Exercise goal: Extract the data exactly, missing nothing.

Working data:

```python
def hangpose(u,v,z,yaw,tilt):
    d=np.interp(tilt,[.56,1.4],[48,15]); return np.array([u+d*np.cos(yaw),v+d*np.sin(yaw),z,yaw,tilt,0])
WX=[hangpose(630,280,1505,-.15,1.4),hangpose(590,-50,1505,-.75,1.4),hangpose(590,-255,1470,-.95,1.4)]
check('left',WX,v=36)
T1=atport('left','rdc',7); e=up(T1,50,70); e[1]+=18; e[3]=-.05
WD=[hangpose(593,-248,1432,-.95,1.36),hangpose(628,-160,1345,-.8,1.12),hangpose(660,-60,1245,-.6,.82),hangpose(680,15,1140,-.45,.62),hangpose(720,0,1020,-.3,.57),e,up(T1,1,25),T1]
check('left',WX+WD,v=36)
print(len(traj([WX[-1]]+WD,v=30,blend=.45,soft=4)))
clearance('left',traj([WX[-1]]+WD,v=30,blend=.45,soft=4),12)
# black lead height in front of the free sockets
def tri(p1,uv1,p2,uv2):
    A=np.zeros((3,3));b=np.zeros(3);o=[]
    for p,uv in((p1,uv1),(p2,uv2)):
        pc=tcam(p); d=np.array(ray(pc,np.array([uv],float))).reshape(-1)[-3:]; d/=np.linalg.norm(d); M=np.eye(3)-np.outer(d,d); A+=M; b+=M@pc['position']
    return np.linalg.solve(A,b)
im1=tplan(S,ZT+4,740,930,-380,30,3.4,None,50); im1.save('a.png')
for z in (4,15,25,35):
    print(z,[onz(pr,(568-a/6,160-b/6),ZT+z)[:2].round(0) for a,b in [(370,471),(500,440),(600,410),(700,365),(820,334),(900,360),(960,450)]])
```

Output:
```python
def hangpose(u,v,z,yaw,tilt):
    d=np.interp(tilt,[.56,1.4],[48,15]); return np.array([u+d*np.cos(yaw),v+d*np.sin(yaw),z,yaw,tilt,0])
WX=[hangpose(630,280,1505,-.15,1.4),hangpose(590,-50,1505,-.75,1.4),hangpose(590,-255,1470,-.95,1.4)]
check('left',WX,v=36)
T1=atport('left','rdc',7); e=up(T1,50,70); e[1]+=18; e[3]=-.05
WD=[hangpose(593,-248,1432,-.95,1.36),hangpose(628,-160,1345,-.8,1.12),hangpose(660,-60,1245,-.6,.82),hangpose(680,15,1140,-.45,.62),hangpose(720,0,1020,-.3,.57),e,up(T1,1,25),T1]
check('left',WX+WD,v=36)
print(len(traj([WX[-1]]+WD,v=30,blend=.45,soft=4)))
clearance('left',traj([WX[-1]]+WD,v=30,blend=.45,soft=4),12)
# black lead height in front of the free sockets
def tri(p1,uv1,p2,uv2):
    A=np.zeros((3,3));b=np.zeros(3);o=[]
    for p,uv in((p1,uv1),(p2,uv2)):
        pc=tcam(p); d=np.array(ray(pc,np.array([uv],float))).reshape(-1)[-3:]; d/=np.linalg.norm(d); M=np.eye(3)-np.outer(d,d); A+=M; b+=M@pc['position']
    return np.linalg.solve(A,b)
im1=tplan(S,ZT+4,740,930,-380,30,3.4,None,50); im1.save('a.png')
for z in (4,15,25,35):
    print(z,[onz(pr,(568-a/6,160-b/6),ZT+z)[:2].round(0) for a,b in [(370,471),(500,440),(600,410),(700,365),(820,334),(900,360),(960,450)]])
```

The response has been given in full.